¿Por qué no?

¿Por qué me cuesta tanto decir que no?

¿Por qué me duele tanto afirmar una posición que no corresponda al deseo del otro que viene a mi encuentro?

No sé si te pasa. A mí me pasa bastante. Me pasa y me pesa. Porque mi corazón reconoce que hay algo desquiciado en esta dificultad.

Yo no tengo una respuesta definitiva a la cuestión que me preocupa (y que por tanto traigo a estas líneas para ocuparnos de ella).

Sin embargo, el reciente fin de semana de formación de la Escuela de Liderazgo Universitario, dedicado al escabroso misterio del mal, me acercó una pista: no se puede vivir bajo la bandera del miedo.

¿Vivo yo bajo la bandera del miedo?

A veces sí. Y por eso -tal vez- me cueste tanto decir que no. Porque me da miedo que mi negativa me hunda en la soledad; porque me da miedo que mi negativa me separe del otro; porque me da miedo que mi negativa signifique para el otro la causa justa para dejar de quererme.

Porque me da miedo no ser querido. Y busco ese cariño en la adhesión del otro, quien por mi correspondencia a lo mejor tenga los motivos suficientes para quererme. Para querer quererme.

Pero así no se puede vivir. La vida no está hecha para vivir así. Atemorizados. Aplastados bajo el peso del miedo. Hay -me digo, mientras lo escribo- que aprender a vivir en libertad.

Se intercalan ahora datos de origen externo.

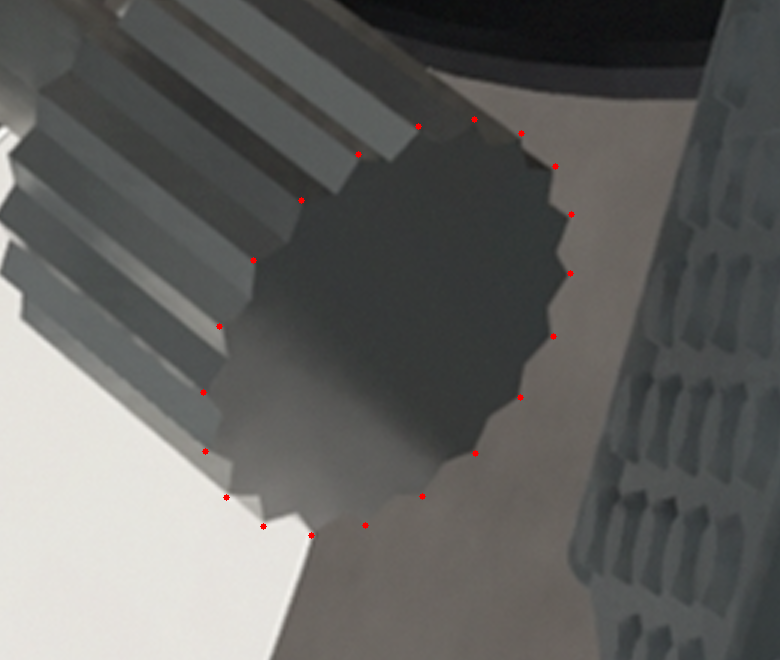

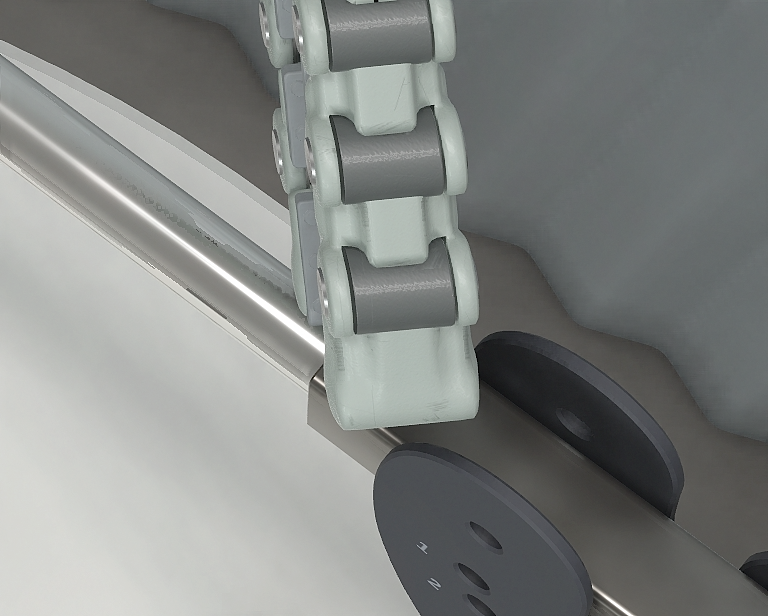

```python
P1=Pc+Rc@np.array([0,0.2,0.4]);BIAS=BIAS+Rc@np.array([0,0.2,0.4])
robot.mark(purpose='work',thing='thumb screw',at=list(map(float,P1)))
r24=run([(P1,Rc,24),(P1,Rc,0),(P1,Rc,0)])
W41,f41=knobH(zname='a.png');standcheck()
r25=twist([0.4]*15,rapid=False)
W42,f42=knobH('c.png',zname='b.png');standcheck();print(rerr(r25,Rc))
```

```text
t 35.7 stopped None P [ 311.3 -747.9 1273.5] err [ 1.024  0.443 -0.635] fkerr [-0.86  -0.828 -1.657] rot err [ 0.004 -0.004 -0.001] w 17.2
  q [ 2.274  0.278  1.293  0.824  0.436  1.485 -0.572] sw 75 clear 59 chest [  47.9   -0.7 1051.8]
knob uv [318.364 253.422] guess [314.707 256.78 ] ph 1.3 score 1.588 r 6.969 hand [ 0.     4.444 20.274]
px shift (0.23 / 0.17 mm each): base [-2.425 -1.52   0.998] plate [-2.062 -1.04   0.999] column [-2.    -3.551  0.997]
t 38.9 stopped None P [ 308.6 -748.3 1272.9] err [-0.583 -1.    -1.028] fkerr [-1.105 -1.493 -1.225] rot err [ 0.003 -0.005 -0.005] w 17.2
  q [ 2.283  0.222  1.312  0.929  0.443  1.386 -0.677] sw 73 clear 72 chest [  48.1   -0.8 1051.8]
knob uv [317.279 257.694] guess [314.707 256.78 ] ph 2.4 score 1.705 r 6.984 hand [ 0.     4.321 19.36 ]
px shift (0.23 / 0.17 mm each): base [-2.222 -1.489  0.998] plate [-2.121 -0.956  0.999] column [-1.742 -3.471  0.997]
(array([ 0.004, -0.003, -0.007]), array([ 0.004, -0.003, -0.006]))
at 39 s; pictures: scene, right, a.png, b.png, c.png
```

“El drama fundamental de la existencia humana es que no somos perfectamente libres”, releo de mi cuaderno de apuntes del finde de la ELU.

¿Cómo puedo crecer en libertad?

Ahora mismo, a punto de enviar este faro Newman, me atrevo a responder: adhiriéndome a aquel que me mira con infinita ternura, como diciéndome nada de ti me escandaliza.